O que Lula chama de establishment
Lula tem direcionado críticas a bilionários e ao setor financeiro, ressuscitando o discurso de “nós contra eles” para reforçar sua posição como defensor dos trabalhadores. O termo establishment, usado para designar grupos que concentram poder político e econômico, passou a ser frequente em seus pronunciamentos.
A definição de sistema para Flávio Bolsonaro
Pré-candidato da direita, o senador Flávio Bolsonaro afirma que o “sistema” abrange setores do funcionalismo público, artistas, parte da mídia e o Judiciário — instituições que, segundo ele, agem contra pautas conservadoras e se beneficiam de recursos estatais.

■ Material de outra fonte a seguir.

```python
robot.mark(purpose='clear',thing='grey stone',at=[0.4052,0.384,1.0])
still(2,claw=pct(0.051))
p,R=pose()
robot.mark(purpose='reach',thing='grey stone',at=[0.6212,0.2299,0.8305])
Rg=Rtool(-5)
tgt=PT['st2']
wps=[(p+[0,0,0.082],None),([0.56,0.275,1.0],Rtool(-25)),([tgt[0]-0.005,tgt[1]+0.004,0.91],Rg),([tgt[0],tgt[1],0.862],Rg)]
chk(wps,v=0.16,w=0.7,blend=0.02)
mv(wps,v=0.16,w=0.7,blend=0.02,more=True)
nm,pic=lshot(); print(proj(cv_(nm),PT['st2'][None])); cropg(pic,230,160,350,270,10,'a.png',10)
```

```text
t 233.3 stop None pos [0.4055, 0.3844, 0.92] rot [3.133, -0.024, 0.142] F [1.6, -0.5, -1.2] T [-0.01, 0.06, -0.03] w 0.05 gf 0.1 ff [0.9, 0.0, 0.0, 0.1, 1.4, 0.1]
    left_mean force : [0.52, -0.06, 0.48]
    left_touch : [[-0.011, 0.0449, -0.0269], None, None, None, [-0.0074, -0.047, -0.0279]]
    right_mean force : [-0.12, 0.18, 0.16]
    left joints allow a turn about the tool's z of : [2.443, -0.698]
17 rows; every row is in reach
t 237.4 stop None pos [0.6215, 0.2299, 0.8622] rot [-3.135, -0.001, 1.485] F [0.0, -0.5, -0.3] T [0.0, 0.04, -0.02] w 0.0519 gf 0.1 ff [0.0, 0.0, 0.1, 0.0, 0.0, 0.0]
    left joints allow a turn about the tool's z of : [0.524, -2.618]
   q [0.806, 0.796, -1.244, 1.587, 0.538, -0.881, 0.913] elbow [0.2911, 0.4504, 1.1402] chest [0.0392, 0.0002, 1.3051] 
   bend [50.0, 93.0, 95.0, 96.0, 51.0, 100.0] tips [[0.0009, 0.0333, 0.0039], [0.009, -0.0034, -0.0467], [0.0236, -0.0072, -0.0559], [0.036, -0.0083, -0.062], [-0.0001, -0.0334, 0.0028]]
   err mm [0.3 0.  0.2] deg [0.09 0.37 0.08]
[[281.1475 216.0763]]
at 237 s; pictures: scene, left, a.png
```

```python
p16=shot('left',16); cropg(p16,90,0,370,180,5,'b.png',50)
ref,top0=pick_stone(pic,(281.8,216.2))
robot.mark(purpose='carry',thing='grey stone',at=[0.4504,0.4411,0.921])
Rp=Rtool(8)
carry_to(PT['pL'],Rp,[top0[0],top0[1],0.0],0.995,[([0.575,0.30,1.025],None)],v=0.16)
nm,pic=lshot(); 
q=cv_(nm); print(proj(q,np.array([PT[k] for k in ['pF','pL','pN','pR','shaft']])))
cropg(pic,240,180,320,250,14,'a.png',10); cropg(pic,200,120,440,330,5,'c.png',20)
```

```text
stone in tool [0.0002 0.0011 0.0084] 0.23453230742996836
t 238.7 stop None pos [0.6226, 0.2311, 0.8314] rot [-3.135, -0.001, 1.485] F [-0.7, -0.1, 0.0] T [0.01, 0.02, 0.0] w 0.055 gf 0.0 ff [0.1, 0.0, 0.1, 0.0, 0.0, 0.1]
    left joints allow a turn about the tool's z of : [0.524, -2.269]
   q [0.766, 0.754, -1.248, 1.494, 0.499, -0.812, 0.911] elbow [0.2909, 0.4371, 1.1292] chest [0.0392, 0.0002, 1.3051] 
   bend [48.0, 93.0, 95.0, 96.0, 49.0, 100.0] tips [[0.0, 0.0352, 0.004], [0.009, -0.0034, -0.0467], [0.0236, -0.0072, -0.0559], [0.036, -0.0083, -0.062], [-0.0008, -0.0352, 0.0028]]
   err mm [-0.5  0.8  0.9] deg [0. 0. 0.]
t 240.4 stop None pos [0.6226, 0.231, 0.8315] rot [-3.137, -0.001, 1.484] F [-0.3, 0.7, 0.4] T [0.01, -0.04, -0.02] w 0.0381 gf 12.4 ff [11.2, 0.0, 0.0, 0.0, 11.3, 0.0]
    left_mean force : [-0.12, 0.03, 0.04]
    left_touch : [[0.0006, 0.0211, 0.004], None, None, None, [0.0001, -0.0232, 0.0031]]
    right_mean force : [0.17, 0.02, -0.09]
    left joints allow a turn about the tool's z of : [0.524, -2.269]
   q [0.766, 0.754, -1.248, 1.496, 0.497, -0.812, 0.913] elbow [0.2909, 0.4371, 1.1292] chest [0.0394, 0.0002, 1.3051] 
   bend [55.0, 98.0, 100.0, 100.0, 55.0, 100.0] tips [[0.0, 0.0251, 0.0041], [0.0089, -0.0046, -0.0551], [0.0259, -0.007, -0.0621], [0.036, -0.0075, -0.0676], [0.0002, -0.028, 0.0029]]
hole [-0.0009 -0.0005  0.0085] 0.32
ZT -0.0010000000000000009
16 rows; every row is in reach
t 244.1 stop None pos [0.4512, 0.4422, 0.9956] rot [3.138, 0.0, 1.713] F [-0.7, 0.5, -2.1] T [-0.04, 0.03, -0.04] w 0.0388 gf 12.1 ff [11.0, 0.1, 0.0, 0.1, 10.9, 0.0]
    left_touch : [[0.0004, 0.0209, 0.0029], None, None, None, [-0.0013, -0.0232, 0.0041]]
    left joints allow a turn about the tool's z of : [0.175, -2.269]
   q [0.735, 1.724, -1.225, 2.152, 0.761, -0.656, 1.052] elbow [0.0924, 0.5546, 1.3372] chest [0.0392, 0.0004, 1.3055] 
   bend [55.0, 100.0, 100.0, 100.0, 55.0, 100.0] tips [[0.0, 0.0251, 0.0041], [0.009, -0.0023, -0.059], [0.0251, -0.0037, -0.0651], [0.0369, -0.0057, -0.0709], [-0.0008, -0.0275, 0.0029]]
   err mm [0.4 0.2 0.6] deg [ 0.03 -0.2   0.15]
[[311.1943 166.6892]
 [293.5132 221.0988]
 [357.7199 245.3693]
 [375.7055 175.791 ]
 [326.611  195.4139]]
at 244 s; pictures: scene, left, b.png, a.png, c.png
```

Contradições apontadas pela oposição
Parlamentares contrários ao governo, como Nikolas Ferreira (PL-MG) e Sergio Moro (União-PR), contestam a tentativa de Lula de se apresentar como outsider. Eles lembram que o PT já ocupa o Palácio do Planalto em seu quinto mandato e mantém alianças consolidadas em diferentes esferas de poder, argumento usado para classificá-lo como parte integrante do próprio sistema que critica.
Objetivo eleitoral da nova narrativa
A estratégia petista pretende transformar a eleição de 2026 em um plebiscito entre “inclusão social” e “privilégios”. Ao adotar o discurso antissistema, Lula tenta reconectar sua imagem à base de trabalhadores e beneficiários de políticas sociais, além de ocupar um terreno simbólico que vinha sendo dominado pela direita.
A poucos meses do início oficial da campanha, tanto Lula quanto Flávio Bolsonaro buscam consolidar-se como representantes de forças contrárias ao establishment, sinalizando que a disputa de 2026 deve girar em torno de quem, de fato, fala em nome dos eleitores insatisfeitos.